I looked down at what I was wearing. “Not unless you’re intending to make fancy dinner plans for us, I guess.”
“I was thinking we’d order some Chinese. I’ll send my assistant back there tomorrow to grab some clothes for you, if you like.”
A wave of guilt hit me. Max’s initial reservations about the parentage of the baby currently growing in my belly had somehow turned heel and shifted into unflinching generosity—generosity that I probably didn’t deserve. For all I knew, I was ruining his life by springing this baby thing on him—but when I’d scheduled lunch with him earlier, all I’d been able to think of was how he’d been ruining mine.
“I’m only staying for a few days,” I warned him. “I don’t want you thinking I’m freeloading.”
“I don’t.”
“And I don’t want you thinking you have any claim to this baby, either.” I ran my hands protectively over my stomach, feeling for something that I knew couldn’t have been any bigger than a kidney bean.
“It’s my baby, isn’t it?”
“I told you it was.”
“Then maybe I’ll be able to change your mind,” he said softly.
His thumb ran down my shoulder, stroking idly, and tiredly, I worked my way a little closer to him. Pressed my cheek against his chest. I could hear his heartbeat through his suit jacket, strong and clear.
“Thank you,” I murmured again. And meant it—whether he thought he was deserving of it or not.
8
Max
I paced in front of the pharmacy shelf, blinking at the sheer number of options before me. Prenatal vitamins. How many goddamn types of prenatal vitamins could one store have?
From the looks of it, about twenty.
“Can I help you?” an Omega in a thick pair of glasses and a pharmacist’s coat came up behind me, apparently seeing my plight.
“I’m totally lost,” I admitted, shaking
my head.
“Oh? Well, the condoms are just over here, if you’d like to follow me…”
“Bit too late for condoms.” I nodded at the vitamin shelf before me. “I’m gonna be a dad.”
The Omega rubbed the back of his neck apologetically. “Congrats. In that case…hmm. Is your husband experiencing any nausea? Morning sickness?”
I blinked.

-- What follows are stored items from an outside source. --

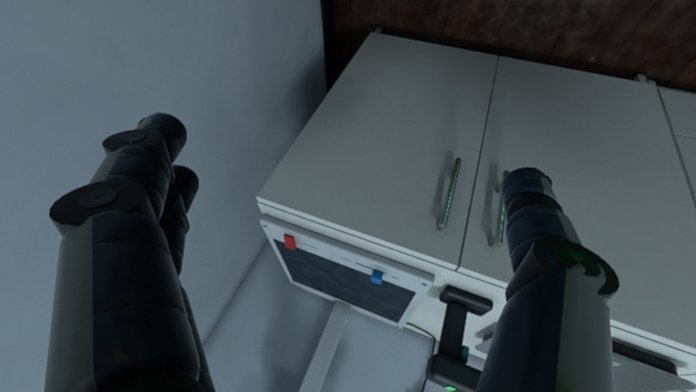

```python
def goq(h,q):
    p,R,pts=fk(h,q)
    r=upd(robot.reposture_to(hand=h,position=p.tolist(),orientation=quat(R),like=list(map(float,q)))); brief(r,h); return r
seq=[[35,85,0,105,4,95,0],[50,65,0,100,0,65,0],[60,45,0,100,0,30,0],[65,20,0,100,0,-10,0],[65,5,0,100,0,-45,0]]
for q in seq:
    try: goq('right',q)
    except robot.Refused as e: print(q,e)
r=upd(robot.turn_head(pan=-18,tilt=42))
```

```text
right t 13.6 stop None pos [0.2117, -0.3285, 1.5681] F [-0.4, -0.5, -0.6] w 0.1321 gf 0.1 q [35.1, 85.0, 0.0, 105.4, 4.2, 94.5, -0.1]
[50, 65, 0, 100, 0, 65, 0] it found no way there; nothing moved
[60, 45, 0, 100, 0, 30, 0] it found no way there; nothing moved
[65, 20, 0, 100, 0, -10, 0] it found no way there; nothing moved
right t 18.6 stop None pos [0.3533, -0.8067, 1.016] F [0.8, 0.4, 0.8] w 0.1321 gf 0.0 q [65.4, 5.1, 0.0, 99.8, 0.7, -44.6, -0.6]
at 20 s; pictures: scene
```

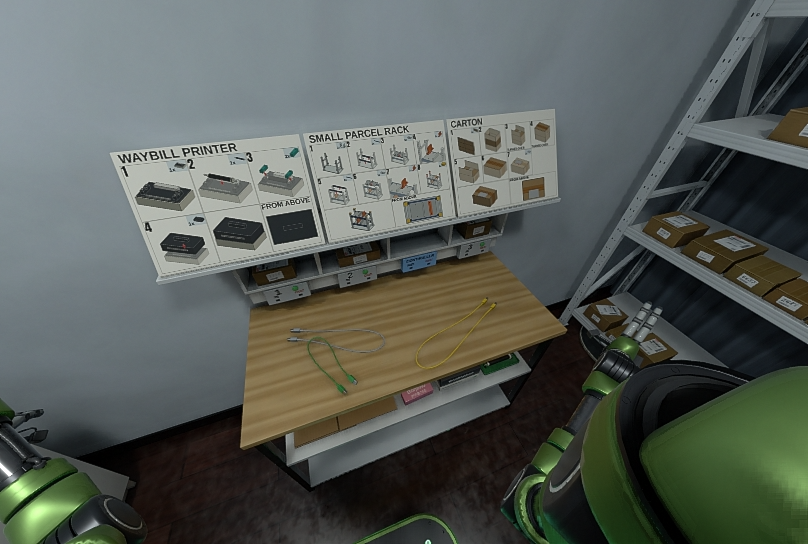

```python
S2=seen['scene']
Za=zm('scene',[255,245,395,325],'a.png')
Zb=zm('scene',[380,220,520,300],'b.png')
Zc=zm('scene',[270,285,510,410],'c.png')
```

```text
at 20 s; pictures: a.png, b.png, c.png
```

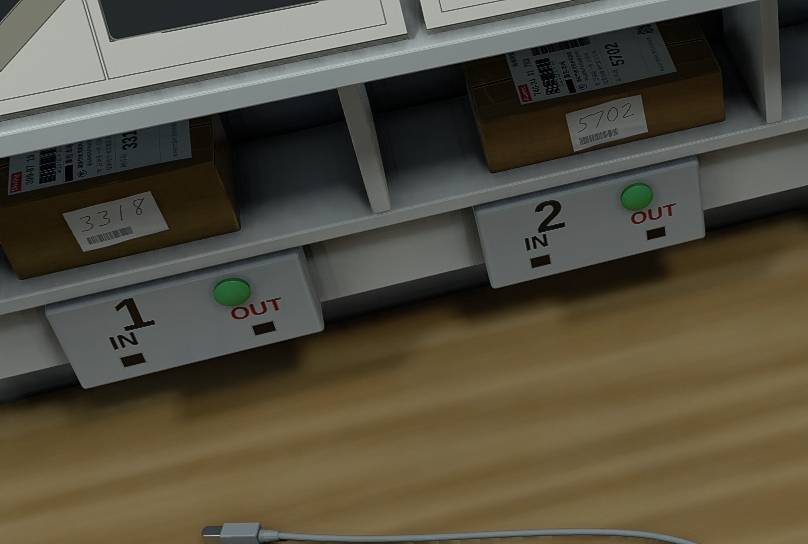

Riley had told me next to nothing about how he’d felt so far—and I’d been too busy being a reactive asshole to ask. I’d left him up in my apartment to take a shower and get acquainted with the place. He had no idea I was even here. “Honestly, I’m not sure.”
The Omega quirked an eyebrow at that, but didn’t comment on it. “It’s a common side effect of pregnancy. You’ll want something with B6 in it, just in case.” He pointed out three contenders out of the twenty—a cheap one, a mid-priced one, and one with such a hefty price tag, it must have given babies superpowers or something. “But they’ve all got folic acid in them—helps prevent birth defects. Beyond that, there’s not a whole lot of difference to them. Just a price point, really.”

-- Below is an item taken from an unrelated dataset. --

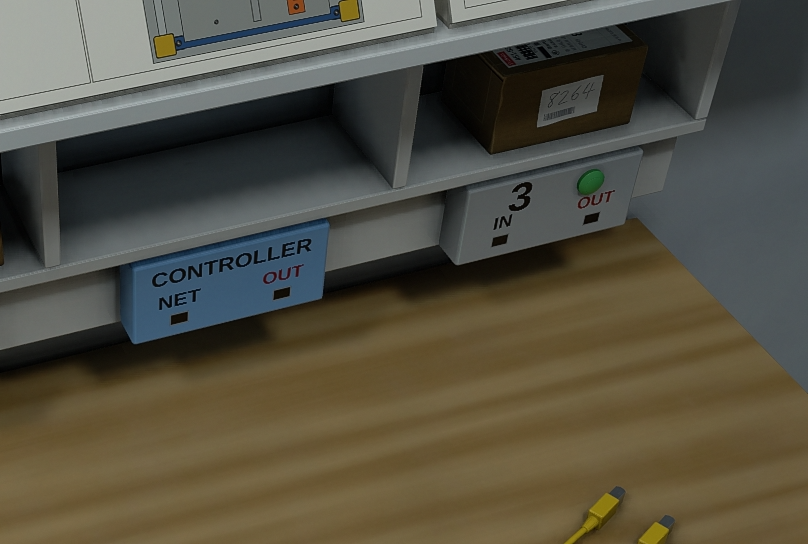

The Omega gave me a little smile and left me to my decision-making. It shouldn’t have been so hard for me—decision-making was one of my fortes. I could pick out three stocks to invest in any day of the week that would net Hayward Financial a cool million by the end of the year, but apparently, pregnancy vitamins were beyond me.
Me. A father. The thought of it was still doing my head in. Stocks, sales and dollar signs, I could handle. Diapering, swaddling and burping, though? I’d never been faced with anything more intimidating in my life.
Shaking my head, I grabbed four of each brand and headed for the checkout. Maybe Riley would have a preference. He hadn’t had much of a choice about getting knocked up in the first place—I might as well let him have one in which vitamins he’d be popping over breakfast tomorrow morning.
“Couldn’t decide, huh?” The pharmacist laughed when I piled the goods up on the counter. “Your husband must be a lucky man.”